The scope that is created for executing the script that is passed to an onXXXX attribute is defined in the HTML Standard:

scope

  1. Let realm be settings object's Realm.
  2. Let scope be realm.[[GlobalEnv]].
  3. If eventHandler is an element's event handler, then set scope to NewObjectEnvironment(document, true, scope). (Otherwise, eventHandler is a Window object's event handler.)
  4. If form owner is not null, then set scope to NewObjectEnvironment(form owner, true, scope).
  5. If element is not null, then set scope to NewObjectEnvironment(element, true, scope).
  6. Return scope.

These steps describe how the scope is defined, and this includes which identifiers are bound to which properties. And so we see in step 3 that document is added to the scope, which means that document properties become accessible via global names. Similarly, the scope may be extended further. For instance, in step 5, the element's properties also become accessible as globals.

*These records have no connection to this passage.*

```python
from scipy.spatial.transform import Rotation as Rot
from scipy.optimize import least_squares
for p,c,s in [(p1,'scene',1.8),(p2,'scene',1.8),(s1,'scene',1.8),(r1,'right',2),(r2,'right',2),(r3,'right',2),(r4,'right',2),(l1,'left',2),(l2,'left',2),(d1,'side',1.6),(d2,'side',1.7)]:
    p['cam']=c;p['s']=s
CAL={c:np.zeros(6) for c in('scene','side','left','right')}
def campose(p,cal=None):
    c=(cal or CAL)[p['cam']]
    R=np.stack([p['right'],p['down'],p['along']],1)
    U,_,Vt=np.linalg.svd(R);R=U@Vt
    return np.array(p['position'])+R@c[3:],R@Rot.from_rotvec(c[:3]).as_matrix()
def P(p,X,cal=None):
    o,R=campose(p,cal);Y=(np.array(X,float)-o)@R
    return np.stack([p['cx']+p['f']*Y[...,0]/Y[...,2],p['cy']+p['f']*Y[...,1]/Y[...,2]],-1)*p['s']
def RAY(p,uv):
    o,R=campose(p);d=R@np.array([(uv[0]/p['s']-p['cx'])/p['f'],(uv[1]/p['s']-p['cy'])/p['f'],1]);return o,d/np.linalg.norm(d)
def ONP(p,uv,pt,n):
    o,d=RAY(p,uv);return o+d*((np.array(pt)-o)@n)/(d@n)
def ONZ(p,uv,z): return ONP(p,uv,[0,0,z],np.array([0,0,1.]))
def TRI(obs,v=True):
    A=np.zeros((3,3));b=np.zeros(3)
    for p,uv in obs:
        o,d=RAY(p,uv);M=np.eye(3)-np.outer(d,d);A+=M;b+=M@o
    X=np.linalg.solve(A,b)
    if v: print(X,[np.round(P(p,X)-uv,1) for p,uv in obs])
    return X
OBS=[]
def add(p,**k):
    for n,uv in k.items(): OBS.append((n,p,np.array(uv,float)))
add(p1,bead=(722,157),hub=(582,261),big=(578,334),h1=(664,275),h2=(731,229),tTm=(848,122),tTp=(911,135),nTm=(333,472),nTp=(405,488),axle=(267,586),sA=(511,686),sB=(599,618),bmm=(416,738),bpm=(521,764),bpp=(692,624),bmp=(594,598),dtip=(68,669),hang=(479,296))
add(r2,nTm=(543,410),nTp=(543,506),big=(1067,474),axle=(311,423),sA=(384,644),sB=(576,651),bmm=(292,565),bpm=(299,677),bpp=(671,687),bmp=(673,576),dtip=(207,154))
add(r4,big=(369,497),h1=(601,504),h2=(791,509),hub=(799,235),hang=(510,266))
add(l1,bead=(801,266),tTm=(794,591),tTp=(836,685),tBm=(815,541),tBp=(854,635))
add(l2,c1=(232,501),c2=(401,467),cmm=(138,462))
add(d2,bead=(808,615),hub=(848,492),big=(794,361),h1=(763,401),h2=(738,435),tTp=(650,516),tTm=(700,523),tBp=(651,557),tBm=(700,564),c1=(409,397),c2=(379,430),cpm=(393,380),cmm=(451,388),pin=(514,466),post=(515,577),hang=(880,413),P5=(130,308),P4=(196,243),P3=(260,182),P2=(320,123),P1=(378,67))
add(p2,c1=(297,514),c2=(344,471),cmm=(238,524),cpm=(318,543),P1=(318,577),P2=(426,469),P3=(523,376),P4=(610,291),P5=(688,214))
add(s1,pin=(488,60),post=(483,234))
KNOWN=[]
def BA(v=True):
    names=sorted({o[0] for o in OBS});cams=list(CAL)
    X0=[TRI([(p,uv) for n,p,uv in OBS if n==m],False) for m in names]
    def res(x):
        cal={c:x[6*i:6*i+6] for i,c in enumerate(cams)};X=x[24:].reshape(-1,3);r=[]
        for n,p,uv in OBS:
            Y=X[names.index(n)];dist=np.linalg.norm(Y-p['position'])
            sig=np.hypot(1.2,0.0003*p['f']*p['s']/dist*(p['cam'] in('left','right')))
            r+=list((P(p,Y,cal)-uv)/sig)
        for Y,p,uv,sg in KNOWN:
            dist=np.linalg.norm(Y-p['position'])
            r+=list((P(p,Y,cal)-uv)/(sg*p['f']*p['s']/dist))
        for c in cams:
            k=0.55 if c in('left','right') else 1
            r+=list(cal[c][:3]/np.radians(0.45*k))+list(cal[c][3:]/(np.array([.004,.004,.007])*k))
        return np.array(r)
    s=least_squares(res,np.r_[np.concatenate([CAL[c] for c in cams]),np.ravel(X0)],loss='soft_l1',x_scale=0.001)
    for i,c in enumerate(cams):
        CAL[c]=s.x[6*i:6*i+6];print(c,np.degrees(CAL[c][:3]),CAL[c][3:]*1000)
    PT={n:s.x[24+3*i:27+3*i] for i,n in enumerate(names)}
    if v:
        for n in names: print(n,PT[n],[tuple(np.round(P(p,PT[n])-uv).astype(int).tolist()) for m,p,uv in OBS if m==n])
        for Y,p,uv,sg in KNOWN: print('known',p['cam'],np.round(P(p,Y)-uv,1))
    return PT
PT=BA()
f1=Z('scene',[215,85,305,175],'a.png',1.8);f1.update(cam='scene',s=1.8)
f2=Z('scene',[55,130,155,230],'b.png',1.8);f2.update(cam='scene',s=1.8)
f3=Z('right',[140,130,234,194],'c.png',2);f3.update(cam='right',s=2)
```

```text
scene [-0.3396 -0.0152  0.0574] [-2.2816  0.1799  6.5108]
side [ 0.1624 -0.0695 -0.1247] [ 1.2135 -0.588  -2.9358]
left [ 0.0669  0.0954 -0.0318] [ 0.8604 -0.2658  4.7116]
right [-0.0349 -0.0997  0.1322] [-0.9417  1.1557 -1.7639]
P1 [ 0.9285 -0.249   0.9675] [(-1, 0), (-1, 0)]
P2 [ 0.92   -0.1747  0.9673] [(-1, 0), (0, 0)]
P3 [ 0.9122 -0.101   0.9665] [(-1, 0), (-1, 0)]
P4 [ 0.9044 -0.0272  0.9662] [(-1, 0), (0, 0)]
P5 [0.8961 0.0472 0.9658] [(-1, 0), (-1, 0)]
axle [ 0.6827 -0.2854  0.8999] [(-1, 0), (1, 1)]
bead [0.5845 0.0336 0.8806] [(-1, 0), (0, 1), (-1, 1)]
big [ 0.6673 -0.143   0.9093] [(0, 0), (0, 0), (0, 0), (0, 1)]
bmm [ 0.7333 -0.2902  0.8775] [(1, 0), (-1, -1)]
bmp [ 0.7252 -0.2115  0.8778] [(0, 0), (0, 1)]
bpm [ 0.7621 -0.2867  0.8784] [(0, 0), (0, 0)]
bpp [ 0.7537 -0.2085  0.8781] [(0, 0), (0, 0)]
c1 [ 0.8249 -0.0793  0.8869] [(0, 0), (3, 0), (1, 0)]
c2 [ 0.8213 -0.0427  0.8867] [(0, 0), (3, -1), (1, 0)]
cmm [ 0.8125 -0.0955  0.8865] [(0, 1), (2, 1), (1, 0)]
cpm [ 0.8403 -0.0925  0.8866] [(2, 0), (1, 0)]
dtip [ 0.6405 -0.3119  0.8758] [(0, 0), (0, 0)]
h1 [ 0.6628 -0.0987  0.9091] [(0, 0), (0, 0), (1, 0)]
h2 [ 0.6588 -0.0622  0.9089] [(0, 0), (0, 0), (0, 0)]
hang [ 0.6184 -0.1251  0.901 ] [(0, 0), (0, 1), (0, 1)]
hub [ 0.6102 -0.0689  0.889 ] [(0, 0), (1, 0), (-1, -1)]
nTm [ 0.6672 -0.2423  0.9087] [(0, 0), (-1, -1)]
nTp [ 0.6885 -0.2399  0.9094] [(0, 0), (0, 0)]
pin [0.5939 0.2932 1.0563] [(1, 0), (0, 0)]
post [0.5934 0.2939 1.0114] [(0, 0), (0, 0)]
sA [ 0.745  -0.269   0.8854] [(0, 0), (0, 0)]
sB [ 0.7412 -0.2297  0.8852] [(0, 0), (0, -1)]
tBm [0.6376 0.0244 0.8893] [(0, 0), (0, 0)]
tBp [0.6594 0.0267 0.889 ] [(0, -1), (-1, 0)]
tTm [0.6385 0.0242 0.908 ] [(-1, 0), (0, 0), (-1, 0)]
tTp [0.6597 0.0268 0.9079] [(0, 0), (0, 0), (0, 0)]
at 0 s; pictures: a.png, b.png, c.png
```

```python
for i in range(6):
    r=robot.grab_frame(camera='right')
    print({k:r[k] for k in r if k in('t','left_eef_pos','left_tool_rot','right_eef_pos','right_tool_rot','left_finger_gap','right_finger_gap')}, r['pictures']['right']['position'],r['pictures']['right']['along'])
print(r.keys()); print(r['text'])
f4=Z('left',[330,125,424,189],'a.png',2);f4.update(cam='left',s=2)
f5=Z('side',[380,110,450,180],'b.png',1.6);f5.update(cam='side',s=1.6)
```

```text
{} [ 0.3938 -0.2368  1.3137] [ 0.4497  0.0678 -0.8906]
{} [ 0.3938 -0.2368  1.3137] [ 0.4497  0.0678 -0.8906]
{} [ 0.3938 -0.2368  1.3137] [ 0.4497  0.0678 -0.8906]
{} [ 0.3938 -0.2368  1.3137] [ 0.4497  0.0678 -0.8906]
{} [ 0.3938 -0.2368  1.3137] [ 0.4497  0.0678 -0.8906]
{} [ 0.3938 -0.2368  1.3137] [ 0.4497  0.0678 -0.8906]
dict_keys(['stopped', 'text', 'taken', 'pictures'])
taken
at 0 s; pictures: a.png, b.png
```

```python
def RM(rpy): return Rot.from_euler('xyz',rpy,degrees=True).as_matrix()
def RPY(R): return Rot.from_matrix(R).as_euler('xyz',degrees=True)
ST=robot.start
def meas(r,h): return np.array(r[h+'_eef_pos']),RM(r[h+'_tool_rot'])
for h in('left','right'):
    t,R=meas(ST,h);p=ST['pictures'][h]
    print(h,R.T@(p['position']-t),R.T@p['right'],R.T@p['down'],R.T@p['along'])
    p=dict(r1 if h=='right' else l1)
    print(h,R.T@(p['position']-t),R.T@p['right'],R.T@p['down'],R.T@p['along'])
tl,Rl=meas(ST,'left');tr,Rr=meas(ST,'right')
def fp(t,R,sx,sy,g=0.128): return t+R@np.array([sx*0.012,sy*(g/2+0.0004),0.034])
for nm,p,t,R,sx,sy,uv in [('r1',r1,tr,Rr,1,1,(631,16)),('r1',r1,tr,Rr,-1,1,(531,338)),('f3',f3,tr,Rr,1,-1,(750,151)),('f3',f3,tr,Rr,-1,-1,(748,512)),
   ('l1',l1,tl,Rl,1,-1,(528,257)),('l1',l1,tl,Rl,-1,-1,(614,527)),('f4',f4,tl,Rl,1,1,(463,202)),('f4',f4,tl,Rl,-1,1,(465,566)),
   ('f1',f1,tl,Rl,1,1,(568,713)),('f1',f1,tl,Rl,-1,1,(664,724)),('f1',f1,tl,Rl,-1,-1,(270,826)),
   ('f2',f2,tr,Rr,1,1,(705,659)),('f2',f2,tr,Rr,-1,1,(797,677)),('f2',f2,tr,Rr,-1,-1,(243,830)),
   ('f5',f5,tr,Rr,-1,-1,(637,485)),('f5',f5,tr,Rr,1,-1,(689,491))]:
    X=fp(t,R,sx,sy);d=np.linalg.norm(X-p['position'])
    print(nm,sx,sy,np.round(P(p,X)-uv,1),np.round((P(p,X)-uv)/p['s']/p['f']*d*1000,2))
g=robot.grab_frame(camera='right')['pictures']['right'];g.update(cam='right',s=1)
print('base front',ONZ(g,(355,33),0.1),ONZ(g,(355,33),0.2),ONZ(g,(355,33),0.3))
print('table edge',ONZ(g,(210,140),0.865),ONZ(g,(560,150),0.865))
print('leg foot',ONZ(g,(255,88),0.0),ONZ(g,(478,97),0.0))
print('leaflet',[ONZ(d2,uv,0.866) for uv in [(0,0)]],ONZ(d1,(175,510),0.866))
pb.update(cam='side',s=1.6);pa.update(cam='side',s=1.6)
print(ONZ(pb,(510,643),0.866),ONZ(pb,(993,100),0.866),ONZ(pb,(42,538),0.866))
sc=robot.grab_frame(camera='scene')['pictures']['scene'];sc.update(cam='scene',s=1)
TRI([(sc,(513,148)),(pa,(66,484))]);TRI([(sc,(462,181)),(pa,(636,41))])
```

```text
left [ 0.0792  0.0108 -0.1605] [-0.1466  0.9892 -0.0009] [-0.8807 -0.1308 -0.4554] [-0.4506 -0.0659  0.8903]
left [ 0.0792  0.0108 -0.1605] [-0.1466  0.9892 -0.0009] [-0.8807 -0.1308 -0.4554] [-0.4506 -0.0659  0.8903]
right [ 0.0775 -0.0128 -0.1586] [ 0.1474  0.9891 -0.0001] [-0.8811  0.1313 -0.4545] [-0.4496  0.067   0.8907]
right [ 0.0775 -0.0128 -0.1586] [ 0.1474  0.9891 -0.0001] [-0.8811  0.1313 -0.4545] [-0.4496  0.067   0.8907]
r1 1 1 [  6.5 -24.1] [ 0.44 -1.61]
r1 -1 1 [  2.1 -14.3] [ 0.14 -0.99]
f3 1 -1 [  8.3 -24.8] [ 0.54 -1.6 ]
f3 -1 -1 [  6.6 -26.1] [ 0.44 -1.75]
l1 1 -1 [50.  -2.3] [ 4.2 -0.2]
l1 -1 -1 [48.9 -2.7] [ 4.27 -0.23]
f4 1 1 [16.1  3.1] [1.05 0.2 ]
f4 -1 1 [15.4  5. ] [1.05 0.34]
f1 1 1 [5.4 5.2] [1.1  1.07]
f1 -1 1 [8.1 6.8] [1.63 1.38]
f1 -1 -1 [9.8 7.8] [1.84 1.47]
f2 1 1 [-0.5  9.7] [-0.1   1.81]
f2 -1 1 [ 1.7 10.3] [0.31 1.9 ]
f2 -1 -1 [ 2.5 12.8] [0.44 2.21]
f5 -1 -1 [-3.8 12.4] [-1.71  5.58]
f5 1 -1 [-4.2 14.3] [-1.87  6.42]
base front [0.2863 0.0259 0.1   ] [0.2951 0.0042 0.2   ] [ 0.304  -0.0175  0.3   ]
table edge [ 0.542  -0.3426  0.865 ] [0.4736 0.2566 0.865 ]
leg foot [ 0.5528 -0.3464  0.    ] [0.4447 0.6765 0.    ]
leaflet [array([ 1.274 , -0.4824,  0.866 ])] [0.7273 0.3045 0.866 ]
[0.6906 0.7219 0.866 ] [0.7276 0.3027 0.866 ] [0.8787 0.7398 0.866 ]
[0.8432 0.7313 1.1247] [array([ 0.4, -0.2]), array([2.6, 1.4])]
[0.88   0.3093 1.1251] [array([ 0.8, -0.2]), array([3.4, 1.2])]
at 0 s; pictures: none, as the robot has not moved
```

Here is an example of that latter point:

var id = 12; // global variable
console.log(id); // 12
<button id="this-is-me" onclick="console.log(id)">click me</button>

Conclusion

This scope issue can be confusing, certainly when document is an object with many (and many obscure) properties.

All the more reason to avoid using onXXX attributes in your HTML. Best practice is to add event handlers in the main script, using addEventListener.